In the state bedroom at Fontainebleau, Catherine de’ Medici lay thinking of Jeanne, and wondering why it should be that her thoughts kept returning again and again to the woman. As soon as she had seen Jeanne d’Albret at court, she had felt a strong repulsion for her; it was a strange feeling, an occult sense, which told her to beware. Why so? Jeanne was a fool, far too outspoken, possessing no diplomatic sense at all. Yet how strong she had been when they had tried to marry her to the Duke of Clèves. That declaration in the Cathedral showed power, while it showed a lamentable lack of restraint. Jeanne had hated the marriage they had planned for her, and well she might. The niece of King Francis, the cousin of King Henry, to be fobbed off with a foreign Duke-ling! Catherine could smile, well pleased in that respect with her own marriage, in which she could have been very happy if Henry had only made a pretence of loving her as Antoine de Bourbon loved his wife.

But what a foolish creature Jeanne was, not to realise that her happiness with her husband was fleeting. Was she blind? Did she not see the inherent weakness of her Antoine? At the moment he was faithful. At the moment! Catherine laughed that loud laugh which she often allowed herself when she was alone. How long did foolish Jeanne expect Bourbon Antoine to remain faithful? It was a miracle that he had remained so for so long. And when Jeanne’s husband began to be unfaithful, the girl would be unable to hide her sorrow, for she had not been brought up in the hard school of a Medici. How would Jeanne d’Albret have acted had she been forced to witness her husband’s infidelity with his mistress for nearly twenty years? Would she have smiled and bided her time?
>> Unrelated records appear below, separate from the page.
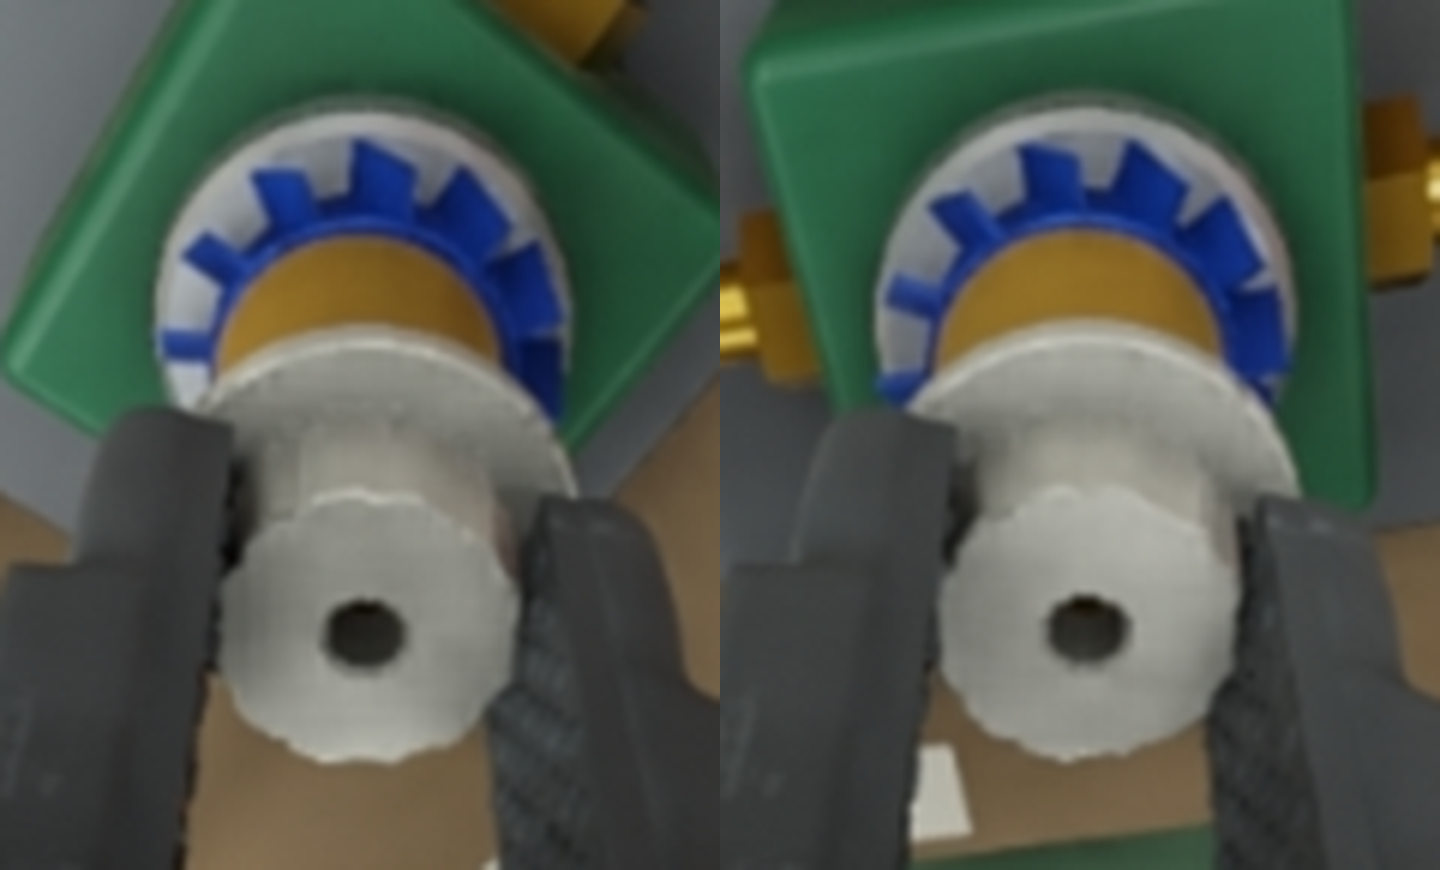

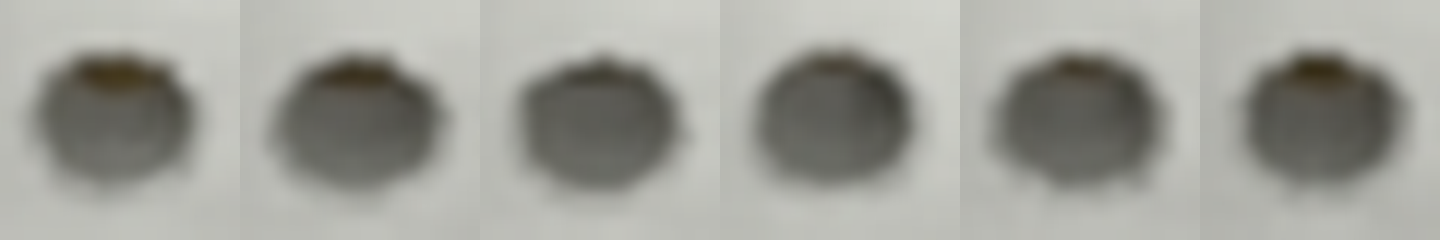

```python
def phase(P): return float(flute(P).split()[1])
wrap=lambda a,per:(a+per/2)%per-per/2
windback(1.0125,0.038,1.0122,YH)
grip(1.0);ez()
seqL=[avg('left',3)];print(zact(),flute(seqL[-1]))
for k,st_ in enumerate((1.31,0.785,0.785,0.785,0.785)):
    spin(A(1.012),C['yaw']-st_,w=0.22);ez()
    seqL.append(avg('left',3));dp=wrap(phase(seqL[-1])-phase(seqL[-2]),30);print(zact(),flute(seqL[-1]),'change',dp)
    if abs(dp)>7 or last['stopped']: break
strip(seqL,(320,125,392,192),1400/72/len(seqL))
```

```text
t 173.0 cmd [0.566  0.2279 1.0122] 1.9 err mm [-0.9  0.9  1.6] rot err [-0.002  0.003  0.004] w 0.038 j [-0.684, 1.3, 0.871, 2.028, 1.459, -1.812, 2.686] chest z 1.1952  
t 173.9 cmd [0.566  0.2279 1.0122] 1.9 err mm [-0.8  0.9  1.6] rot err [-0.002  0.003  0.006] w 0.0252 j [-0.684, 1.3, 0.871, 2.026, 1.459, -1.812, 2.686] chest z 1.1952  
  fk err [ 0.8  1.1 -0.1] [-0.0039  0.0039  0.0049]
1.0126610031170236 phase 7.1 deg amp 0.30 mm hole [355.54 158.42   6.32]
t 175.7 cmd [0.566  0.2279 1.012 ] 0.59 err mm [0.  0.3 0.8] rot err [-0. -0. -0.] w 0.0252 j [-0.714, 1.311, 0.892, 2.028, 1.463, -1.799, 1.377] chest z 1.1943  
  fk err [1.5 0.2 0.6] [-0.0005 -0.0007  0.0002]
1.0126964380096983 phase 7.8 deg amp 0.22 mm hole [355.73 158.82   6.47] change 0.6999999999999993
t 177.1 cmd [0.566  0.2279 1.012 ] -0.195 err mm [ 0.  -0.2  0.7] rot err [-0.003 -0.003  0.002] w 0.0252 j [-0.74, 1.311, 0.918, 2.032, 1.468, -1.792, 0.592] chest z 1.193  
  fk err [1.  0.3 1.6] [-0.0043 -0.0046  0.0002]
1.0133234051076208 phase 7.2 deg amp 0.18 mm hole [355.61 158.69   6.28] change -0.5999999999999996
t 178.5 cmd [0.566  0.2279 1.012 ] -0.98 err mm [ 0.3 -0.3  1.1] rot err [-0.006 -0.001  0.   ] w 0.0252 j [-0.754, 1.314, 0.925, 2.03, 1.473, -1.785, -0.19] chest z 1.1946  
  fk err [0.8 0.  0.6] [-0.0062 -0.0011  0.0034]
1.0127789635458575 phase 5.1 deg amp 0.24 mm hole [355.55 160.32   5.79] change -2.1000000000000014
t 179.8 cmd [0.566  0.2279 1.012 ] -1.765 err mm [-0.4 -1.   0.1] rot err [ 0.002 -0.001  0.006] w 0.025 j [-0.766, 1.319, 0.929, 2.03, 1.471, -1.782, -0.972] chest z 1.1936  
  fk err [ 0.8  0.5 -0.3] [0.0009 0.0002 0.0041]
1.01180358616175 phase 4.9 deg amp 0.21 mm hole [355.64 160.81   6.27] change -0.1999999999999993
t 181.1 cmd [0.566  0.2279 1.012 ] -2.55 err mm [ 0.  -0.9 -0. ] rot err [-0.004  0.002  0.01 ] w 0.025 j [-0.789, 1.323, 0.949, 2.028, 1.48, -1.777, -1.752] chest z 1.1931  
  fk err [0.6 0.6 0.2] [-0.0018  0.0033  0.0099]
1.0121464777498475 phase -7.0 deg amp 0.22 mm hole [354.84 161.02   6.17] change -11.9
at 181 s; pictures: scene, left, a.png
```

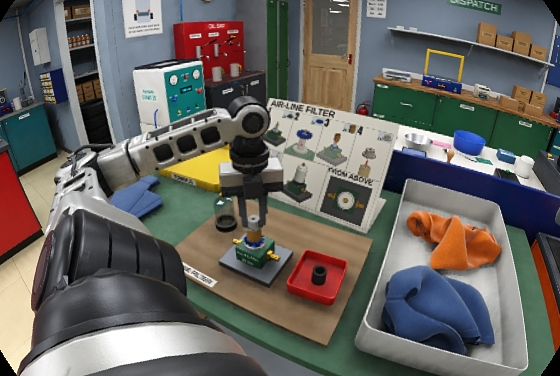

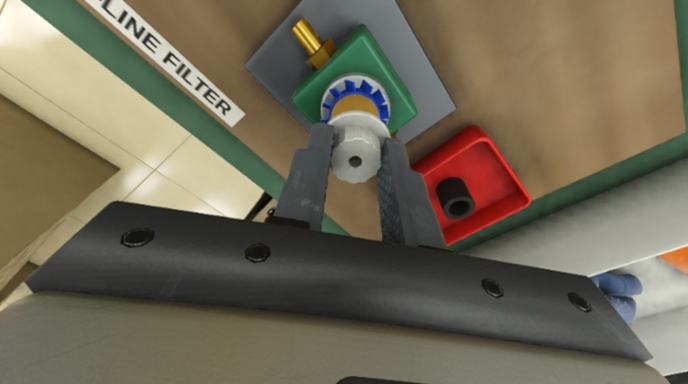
No! She would have raged and stormed. Surely there was nothing to fear from such a woman. Yet Catherine frowned as once more she called to mind Jeanne’s face, which, unformed as it was, showed as much strength as one ever saw in the face of a woman. She, Catherine de’ Medici, would watch Jeanne d’Albret; every action should be noted; she would come to understand why it was that she felt this fear of her.

It might be because once Jeanne had been intended for Henry. How would Henry have liked his cousin Jeanne? Would she have been able to lure him from the everlasting charms of Diane de Poitiers? Was that it? Did that explain her feeling? Was it a strange, twisted jealousy of one who might have been more successful with Henry than she was?

She would have her latest child brought to her; her face softened with love at the thought of him. Her Henry, her darling, to whom, now that the contemplation of weaning her husband from Diane brought such despair, she was giving more and more of her attention.

What had she to fear from Jeanne d’Albret when she had three sons to prevent the crown of France being taken by a son of Jeanne’s? Perhaps that son of Jeanne’s was at the root of her fear.

Now she could no longer bear to be without her child. She wanted to hold him in her arms, to marvel at his beauty, to marvel at herself, that she, hardened each year with a thousand humiliations, grown cynical with much frustration, could love like this.

She called her woman, Madalenna.

‘Bring my baby. Bring my little Henry to me.’

‘Yes, Madame.’ Madalenna hesitated. The girl had news; and it was news which she knew would interest her mistress.

‘Speak,’ said Catherine. ‘What is it?’

‘Yes, Madame. From Béarn.’

‘From Béarn?’ Catherine raised herself; her eyes were gleaming. News of Jeanne d’Albret. No wonder the woman had been so much in her thoughts. ‘Come, Madalenna,’ she cried impatiently. ‘What news?’